Is there an efficient algorithm for decomposing an arbitrary Hamiltonian into Pauli strings?

Question

Basically the title. If I have a $2^N\times 2^N$ Hamiltonian $H$ of random numbers (we can take the Hamiltonian as normalized if we want) and $N$ is an integer, is there an efficient way of writing $$ H = \sum_{i}{\beta_iP_i} $$ where $\beta_i \in \mathbb{C}$ and $P_i$ is a Pauli string and the sum ranges over all such possible tensor product combinations of the Pauli group, $\{I,X,Y,Z\}$. Apologies if my notation is non-standard; let me know if any clarification is needed.

Also, I say efficient because I am aware of such solutions as this and this, but these seem to become exponentially hard in $N$.

Answer 1

For example see the one proposed recently in https://arxiv.org/abs/2401.16378. In my tests, I could decompose random $N=11$-qubit Hamiltonian in about $ \sim 150$ minutes.

Answer 2

Your output size is $4^n$ numbers, so you're certainly not going to do better than $\Omega(4^n)$ complexity.

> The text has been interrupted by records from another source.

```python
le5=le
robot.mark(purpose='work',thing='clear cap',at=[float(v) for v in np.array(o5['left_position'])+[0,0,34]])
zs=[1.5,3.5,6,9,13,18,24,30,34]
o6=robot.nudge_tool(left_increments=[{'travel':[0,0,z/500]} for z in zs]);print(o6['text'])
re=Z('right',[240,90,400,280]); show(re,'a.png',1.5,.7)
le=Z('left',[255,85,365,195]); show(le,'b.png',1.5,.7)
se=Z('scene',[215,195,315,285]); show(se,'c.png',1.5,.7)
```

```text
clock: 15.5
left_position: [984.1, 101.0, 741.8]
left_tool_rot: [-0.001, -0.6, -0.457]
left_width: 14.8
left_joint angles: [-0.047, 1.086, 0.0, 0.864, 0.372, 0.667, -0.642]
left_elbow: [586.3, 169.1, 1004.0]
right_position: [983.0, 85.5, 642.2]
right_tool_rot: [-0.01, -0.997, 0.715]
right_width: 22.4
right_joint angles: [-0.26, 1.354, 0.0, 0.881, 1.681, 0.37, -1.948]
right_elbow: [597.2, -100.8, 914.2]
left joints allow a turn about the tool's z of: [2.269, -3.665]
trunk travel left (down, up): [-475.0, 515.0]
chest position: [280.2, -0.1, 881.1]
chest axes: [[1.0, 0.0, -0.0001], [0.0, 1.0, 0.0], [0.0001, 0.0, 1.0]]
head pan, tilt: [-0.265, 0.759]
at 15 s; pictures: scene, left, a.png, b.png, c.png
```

At least, not without some sort of sparsity guarantee and some way to compute those big terms analogous to the sparse fast fourier transform.

Anyways, it turns out that you can get all $4^n$ numbers by interpreting your matrix as a vector and simulating applying the same quantum circuit you would apply to measure in the Bell basis. This takes $O(4^n)$ space and $O(n 4^n)$ time:

In more classical computing terms: take your matrix of coefficients, permute each column so that the entry at offset $j$ in column $k$ ends up at offset $j \oplus k$ in column $k$, then apply the classical Hadamard transform to each column (or maybe each row? I can never keep that straight). The matrix now contains the Pauli term coefficients.